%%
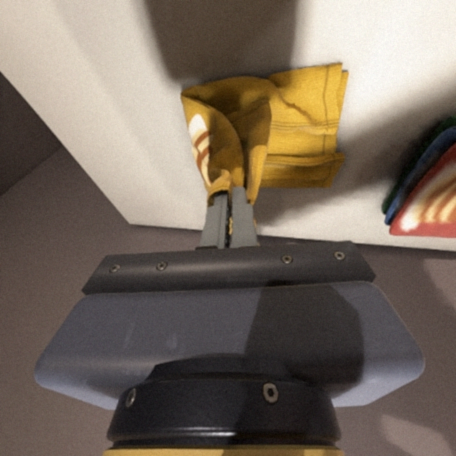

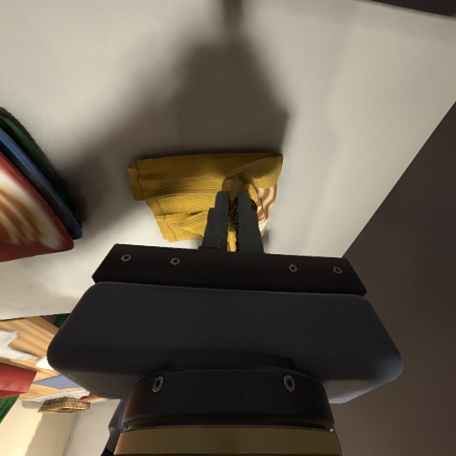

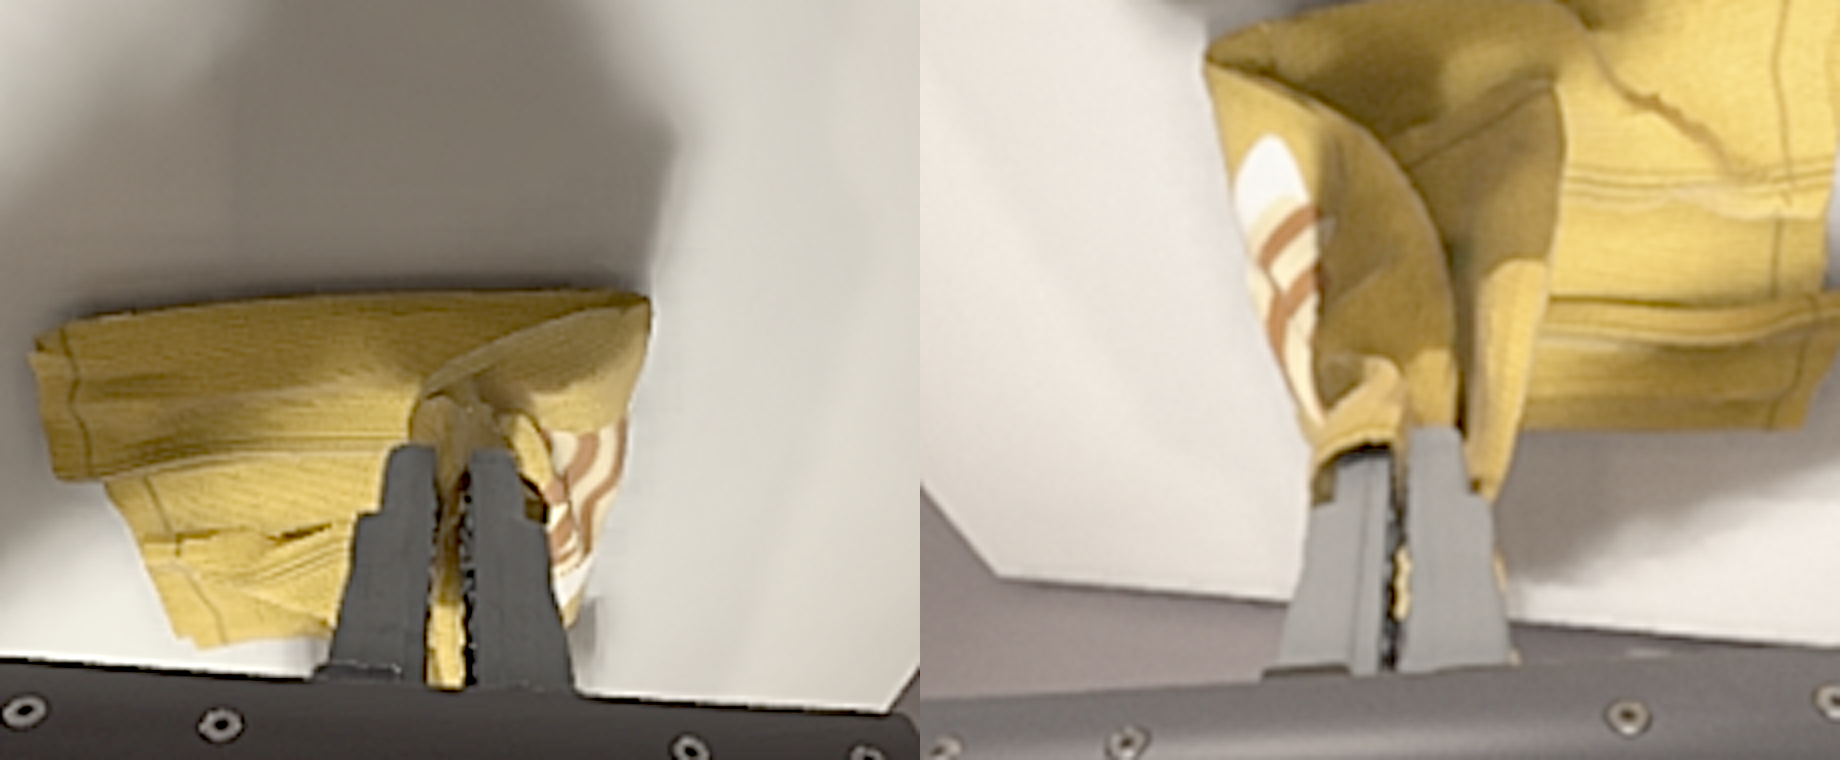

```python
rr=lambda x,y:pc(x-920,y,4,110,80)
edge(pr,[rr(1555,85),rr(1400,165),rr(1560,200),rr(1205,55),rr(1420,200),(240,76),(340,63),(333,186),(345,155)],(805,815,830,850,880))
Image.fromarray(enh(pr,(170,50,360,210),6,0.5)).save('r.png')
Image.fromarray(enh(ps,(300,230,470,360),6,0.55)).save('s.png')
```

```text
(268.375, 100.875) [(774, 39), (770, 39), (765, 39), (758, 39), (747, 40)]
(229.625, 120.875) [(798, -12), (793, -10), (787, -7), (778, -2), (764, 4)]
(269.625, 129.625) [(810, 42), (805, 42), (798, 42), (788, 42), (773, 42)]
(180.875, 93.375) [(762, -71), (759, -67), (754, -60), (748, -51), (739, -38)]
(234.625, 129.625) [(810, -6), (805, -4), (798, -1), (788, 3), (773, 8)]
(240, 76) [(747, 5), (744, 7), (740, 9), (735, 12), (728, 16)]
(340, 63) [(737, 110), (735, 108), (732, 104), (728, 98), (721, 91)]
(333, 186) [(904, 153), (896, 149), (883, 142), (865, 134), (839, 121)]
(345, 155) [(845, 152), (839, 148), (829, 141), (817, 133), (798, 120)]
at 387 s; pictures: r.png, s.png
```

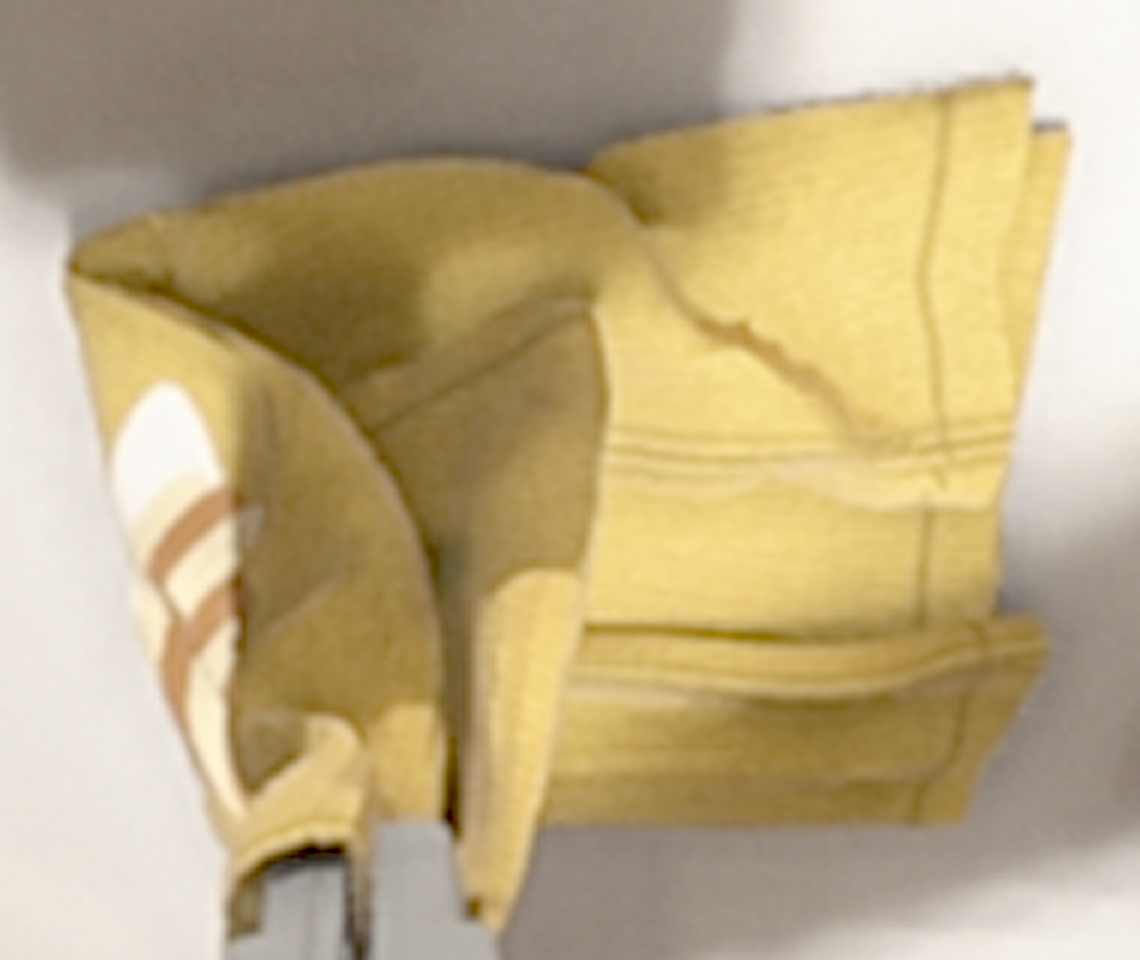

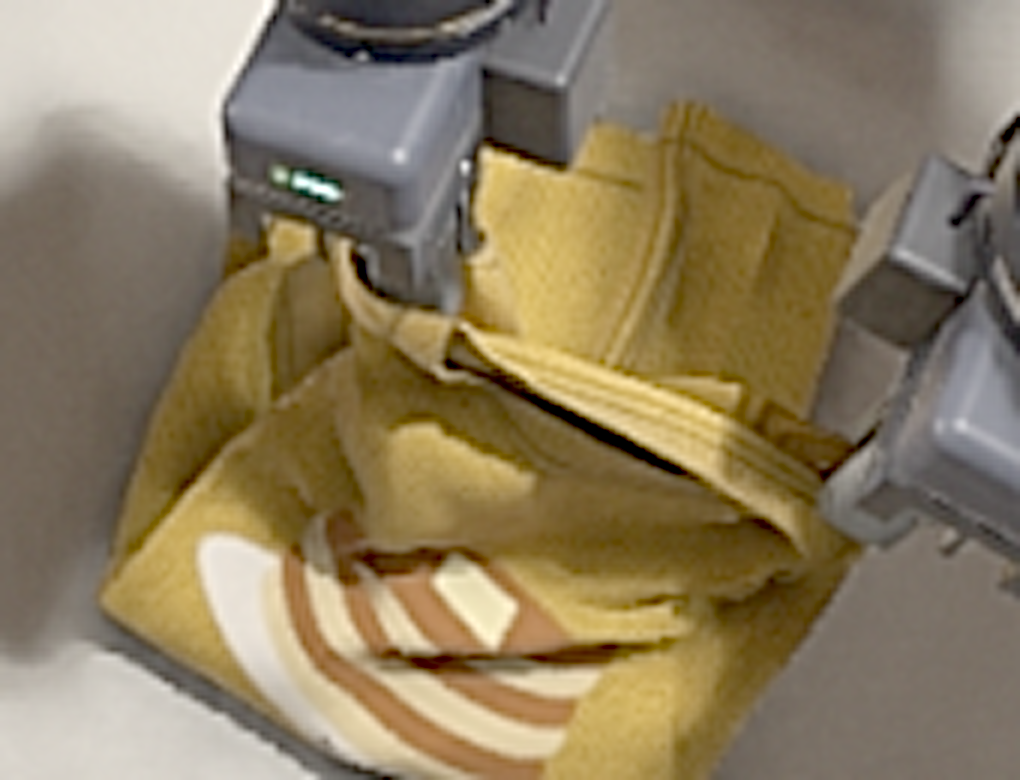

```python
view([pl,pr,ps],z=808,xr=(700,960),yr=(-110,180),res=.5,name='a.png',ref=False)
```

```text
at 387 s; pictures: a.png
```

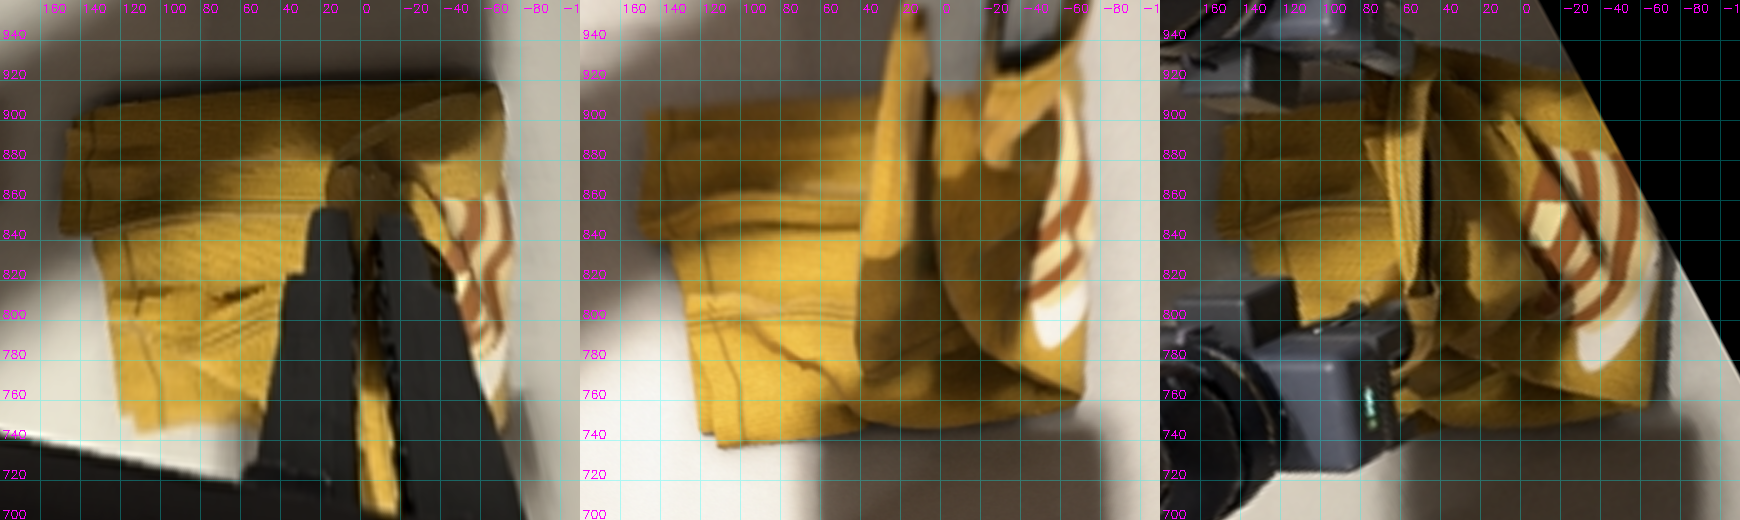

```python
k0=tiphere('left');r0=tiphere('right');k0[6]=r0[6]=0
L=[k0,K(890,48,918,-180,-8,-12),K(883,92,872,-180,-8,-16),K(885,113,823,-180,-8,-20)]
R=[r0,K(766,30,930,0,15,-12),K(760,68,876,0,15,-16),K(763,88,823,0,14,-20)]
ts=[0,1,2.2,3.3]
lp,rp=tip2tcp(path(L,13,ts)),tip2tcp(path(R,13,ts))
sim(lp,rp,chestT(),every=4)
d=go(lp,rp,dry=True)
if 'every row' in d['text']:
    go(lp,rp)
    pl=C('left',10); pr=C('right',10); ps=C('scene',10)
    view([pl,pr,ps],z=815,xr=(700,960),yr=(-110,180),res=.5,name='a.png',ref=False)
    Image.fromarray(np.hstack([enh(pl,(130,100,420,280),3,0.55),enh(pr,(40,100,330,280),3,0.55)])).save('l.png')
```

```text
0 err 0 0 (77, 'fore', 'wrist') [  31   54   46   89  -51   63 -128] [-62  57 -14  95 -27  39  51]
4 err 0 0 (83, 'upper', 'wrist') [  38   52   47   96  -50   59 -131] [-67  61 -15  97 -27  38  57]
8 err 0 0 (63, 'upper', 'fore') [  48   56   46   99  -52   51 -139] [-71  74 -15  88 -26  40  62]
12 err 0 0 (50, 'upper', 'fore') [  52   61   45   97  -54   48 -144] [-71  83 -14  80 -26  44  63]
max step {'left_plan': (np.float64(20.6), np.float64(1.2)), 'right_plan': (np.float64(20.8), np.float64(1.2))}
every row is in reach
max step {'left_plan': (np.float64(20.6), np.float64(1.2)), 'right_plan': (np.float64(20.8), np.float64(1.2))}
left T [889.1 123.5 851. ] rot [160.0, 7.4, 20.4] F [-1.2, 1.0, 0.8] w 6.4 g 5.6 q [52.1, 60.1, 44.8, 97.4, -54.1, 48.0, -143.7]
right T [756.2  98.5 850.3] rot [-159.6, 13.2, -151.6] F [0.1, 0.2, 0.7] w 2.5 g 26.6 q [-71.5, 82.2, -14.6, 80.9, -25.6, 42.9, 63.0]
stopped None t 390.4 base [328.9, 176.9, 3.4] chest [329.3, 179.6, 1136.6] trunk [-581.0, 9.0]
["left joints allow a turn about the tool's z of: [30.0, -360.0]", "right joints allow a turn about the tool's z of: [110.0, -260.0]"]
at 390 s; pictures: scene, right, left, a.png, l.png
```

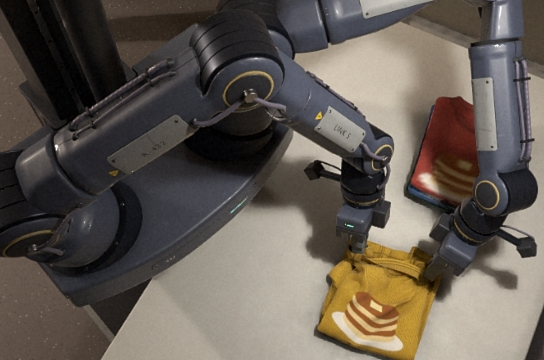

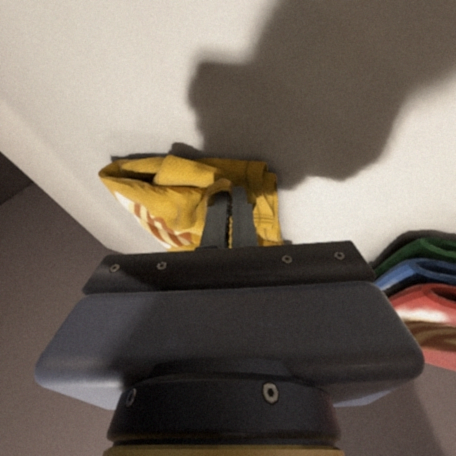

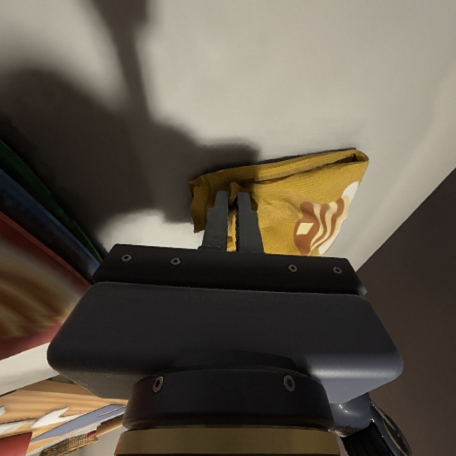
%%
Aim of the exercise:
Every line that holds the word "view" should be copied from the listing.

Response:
view([pl,pr,ps],z=808,xr=(700,960),yr=(-110,180),res=.5,name='a.png',ref=False)
    view([pl,pr,ps],z=815,xr=(700,960),yr=(-110,180),res=.5,name='a.png',ref=False)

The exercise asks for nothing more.